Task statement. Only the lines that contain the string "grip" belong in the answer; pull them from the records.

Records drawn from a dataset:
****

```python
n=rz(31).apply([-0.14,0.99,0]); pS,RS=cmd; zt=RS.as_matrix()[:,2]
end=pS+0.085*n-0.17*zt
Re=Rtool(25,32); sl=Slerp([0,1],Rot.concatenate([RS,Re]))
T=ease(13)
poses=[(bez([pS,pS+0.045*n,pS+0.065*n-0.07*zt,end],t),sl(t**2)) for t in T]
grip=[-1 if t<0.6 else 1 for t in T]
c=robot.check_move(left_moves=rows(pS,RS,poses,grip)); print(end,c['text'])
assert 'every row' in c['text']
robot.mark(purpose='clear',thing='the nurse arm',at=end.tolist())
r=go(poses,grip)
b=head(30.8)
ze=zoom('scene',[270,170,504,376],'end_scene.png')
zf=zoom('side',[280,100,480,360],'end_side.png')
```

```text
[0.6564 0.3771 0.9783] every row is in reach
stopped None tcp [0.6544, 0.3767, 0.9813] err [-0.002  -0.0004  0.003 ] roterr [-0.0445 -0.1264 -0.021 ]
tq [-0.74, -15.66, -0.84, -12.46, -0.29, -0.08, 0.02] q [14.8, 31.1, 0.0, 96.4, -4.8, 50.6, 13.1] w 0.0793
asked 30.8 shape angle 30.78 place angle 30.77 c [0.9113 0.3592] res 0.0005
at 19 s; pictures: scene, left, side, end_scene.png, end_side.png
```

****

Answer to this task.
grip=[-1 if t<0.6 else 1 for t in T]
c=robot.check_move(left_moves=rows(pS,RS,poses,grip)); print(end,c['text'])
r=go(poses,grip)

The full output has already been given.